I brought the frame to a plane level inside the box using some pieces of wood. I could still shift the keyboard around a little, since the aluminium bar was not connected to the wooden elements yet. The width of the aluminium bar is a few millimetre less than the inner width of the suitcase to have some tolerance. I put the front panel on top and tried to centre everything. Then I put the front panel off again an screwed the keyboard to the wooden bar. Then I flipped the framework to fix the aluminium bars to the rest of the construction.
Then I fixed the MDF sheet to the bottom side, to make sure that nothing deforms, when I dismount the keyboard, and mounted the power bank and PCB mount. Then I got the electronics ready. My main source of wires was an pre-configured cable harness of four wired flat band cables. I’m not sure where I got it. To connect the keyboard I cut the PS/2 cable, that came along, to a fitting length and soldered it directly to the uC board. To connect the power bank I used a micro USB socket breakout board to connect the output and cut a micro USB cable for the charging input. I used the rest of the cable later on to make a cable for charging, that can be used with a common USB charger.
I mounted the uC board, connected the power bank and begun to screw the frame to the suitcase. Screw clamps were essential to fix the frame at the right hight and to hold it tight to the side panels while the screws cut in.

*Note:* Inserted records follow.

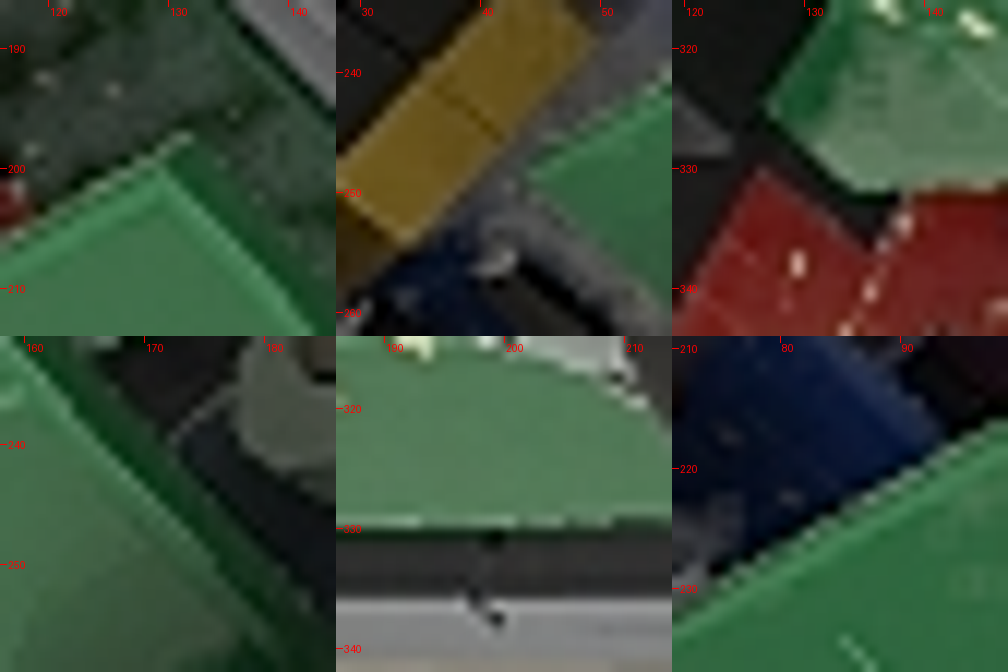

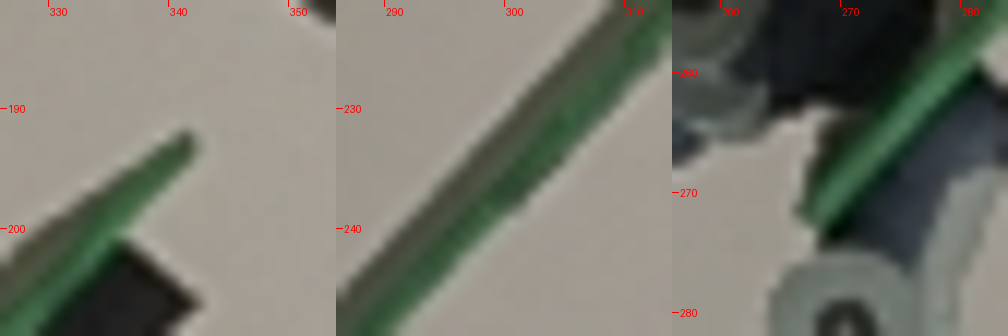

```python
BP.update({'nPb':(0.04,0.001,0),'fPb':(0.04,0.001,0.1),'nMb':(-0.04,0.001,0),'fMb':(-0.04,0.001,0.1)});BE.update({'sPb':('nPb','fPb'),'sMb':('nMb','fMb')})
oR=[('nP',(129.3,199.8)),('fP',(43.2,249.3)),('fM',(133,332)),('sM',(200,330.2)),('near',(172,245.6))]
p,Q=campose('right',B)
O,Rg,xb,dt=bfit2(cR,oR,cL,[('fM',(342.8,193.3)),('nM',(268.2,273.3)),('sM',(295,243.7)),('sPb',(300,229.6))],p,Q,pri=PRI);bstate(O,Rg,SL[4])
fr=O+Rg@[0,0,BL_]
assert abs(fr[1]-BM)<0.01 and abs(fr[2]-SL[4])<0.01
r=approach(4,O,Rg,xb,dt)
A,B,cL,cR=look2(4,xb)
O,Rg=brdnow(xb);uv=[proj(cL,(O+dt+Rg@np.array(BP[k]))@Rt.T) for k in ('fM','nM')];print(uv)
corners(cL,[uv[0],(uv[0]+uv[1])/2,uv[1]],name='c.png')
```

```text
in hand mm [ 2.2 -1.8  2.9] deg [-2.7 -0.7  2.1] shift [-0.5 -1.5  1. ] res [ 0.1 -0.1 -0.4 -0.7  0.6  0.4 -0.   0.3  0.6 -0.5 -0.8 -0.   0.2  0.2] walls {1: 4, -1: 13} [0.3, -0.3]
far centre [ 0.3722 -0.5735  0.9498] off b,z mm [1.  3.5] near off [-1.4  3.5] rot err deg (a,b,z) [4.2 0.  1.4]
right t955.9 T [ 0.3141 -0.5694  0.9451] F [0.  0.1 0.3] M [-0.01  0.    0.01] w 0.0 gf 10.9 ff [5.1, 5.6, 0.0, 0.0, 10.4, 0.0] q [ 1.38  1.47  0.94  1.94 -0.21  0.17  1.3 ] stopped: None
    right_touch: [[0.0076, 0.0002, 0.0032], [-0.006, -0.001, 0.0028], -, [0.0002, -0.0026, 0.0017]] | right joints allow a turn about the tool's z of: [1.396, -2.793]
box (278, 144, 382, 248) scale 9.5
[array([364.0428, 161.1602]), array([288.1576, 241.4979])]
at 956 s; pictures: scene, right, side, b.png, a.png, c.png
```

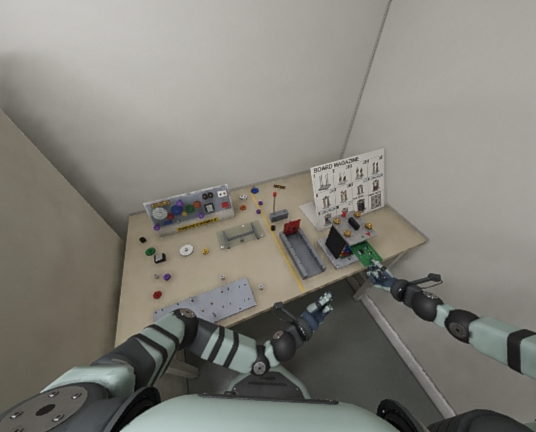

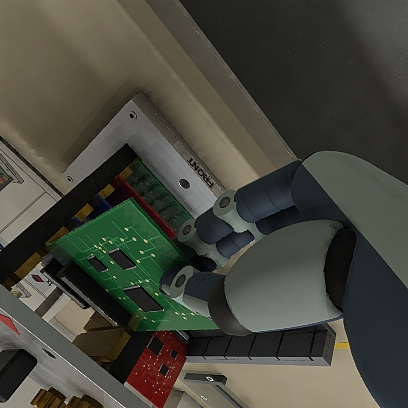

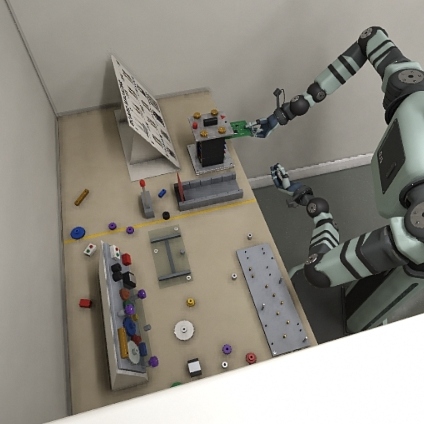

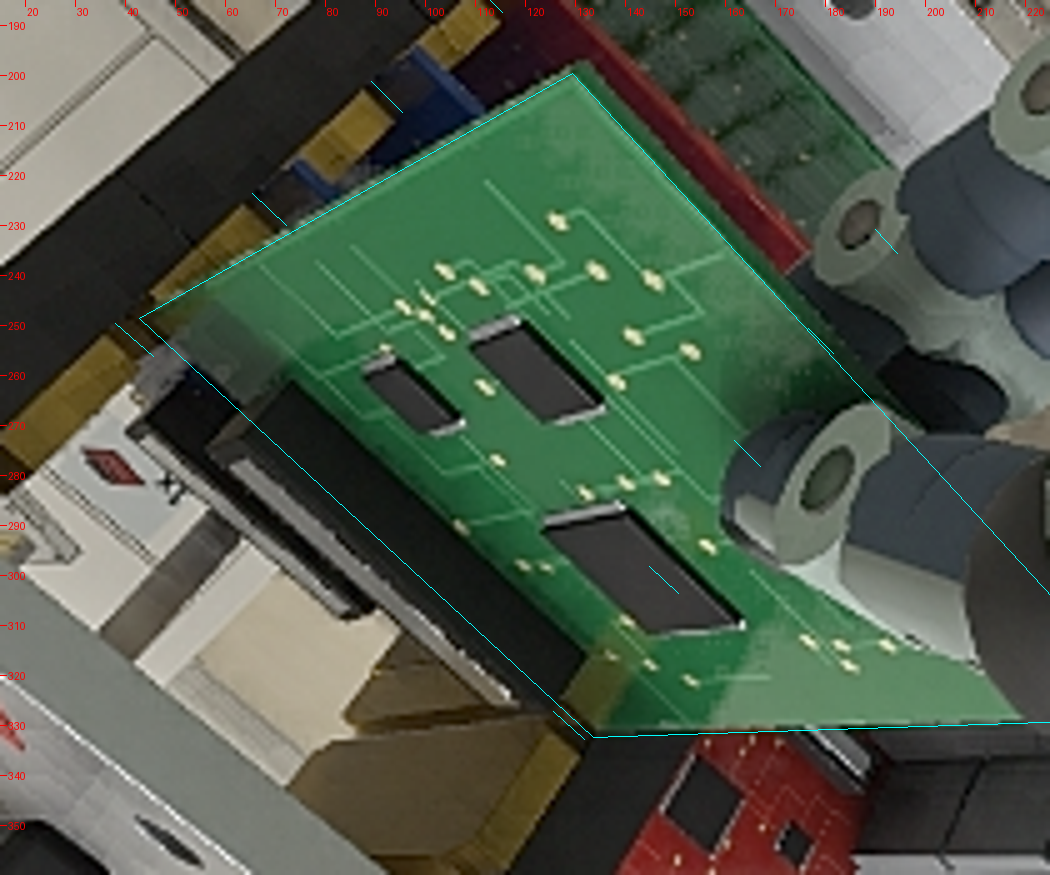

Next I added the LEDs, the switch and the charging socket to the front panel. Since I had to remove the protective film I had a cloth ready, so I could put the panel down at a place, where it won’t scratch. Then I connected the series resistors and the wiring of the panel elements. I used the connectors of the wire harness so I can remove the front panel with all elements, when I disassemble the box.

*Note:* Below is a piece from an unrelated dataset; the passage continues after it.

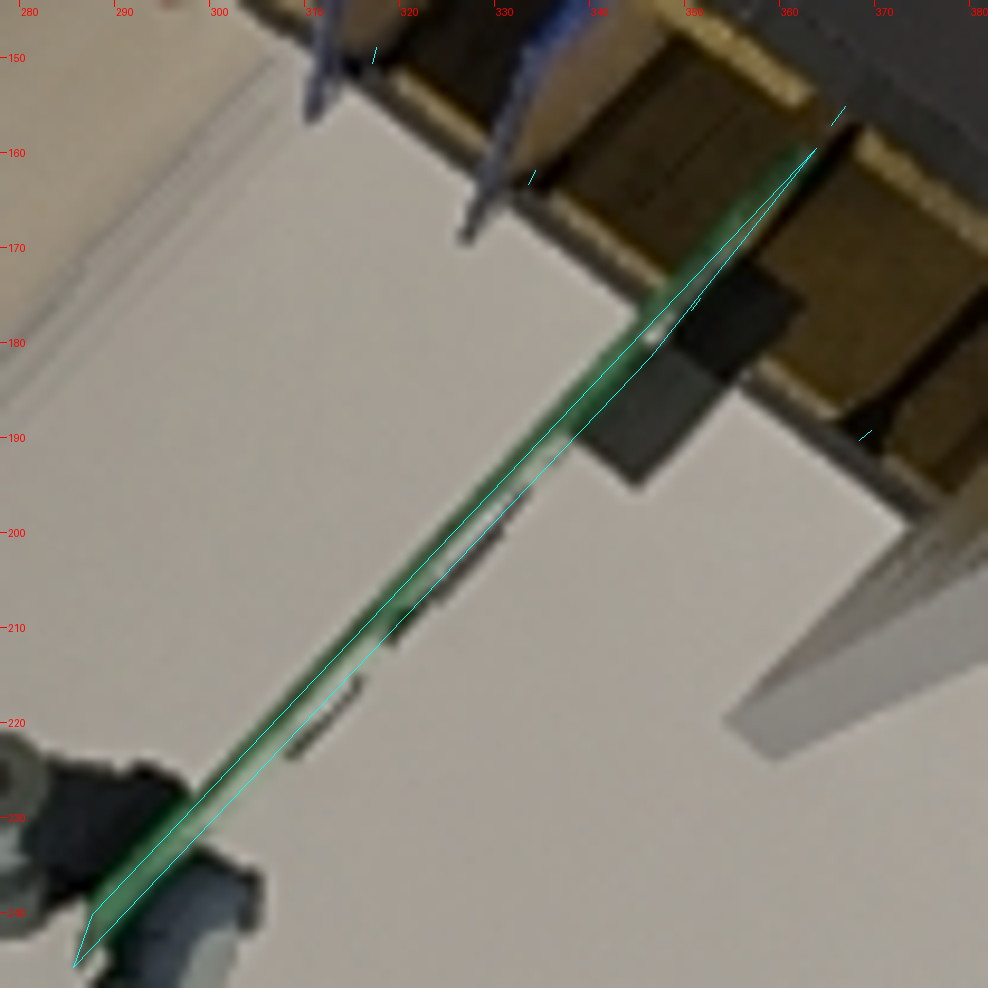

Before I fixed the keyboard, it would have been a perfect time to vacuum clean the inside of the box. I had to dismount the keyboard once again. But I fixed all wires at least. And yeah, I put some yellow LEDs under the keyboard, but I have to exchange them for brighter ones because you don’t see much of them.
Update: I exchanged the LEDs by now and included a image of the illuminated quiz.

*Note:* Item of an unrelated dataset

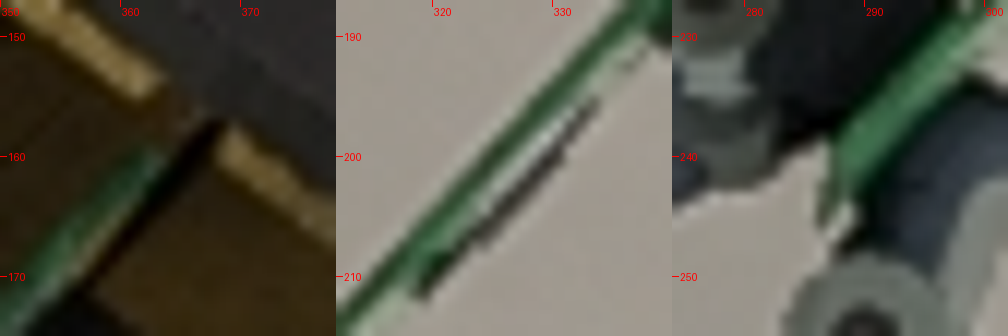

It is good idea to check the functions and clean the inner side of the front panel with some microfibre cloth before you fix the front panel. I centred it once again to get a regular gap around the key field, pre drilled the wood an put in some screws with a shiny head. I like the mix of the vintage suitcase, the see through electronics and the pattern of the unequipped parts of the keyboard. In my opinion it looks quite nice.
Step 6: The Prototype
Just because it featured adequately bright LEDs underneath the keyboard and the option to put quiz sheets in the lid with magnets first. Sadly DIN A4 paper doesn’t fit in. But That was not enough of a reason to go for more bulky boxes.
Update: For the ferromagnetic strip to pin sheets I used a self adhesive steel ruler. It was a rest that was left after I used the part starting from zero on the front edge of my work bench. This way I have always a ruler for fast measurements at hand. I stuck to strips of the ruler next to each other in the lid to get a wider magnetic area and covered them with black cloth tape. To get the tape to the right length I stuck a longer piece over the lids sideboards and cut along the inner edges of the sideboards with scissors.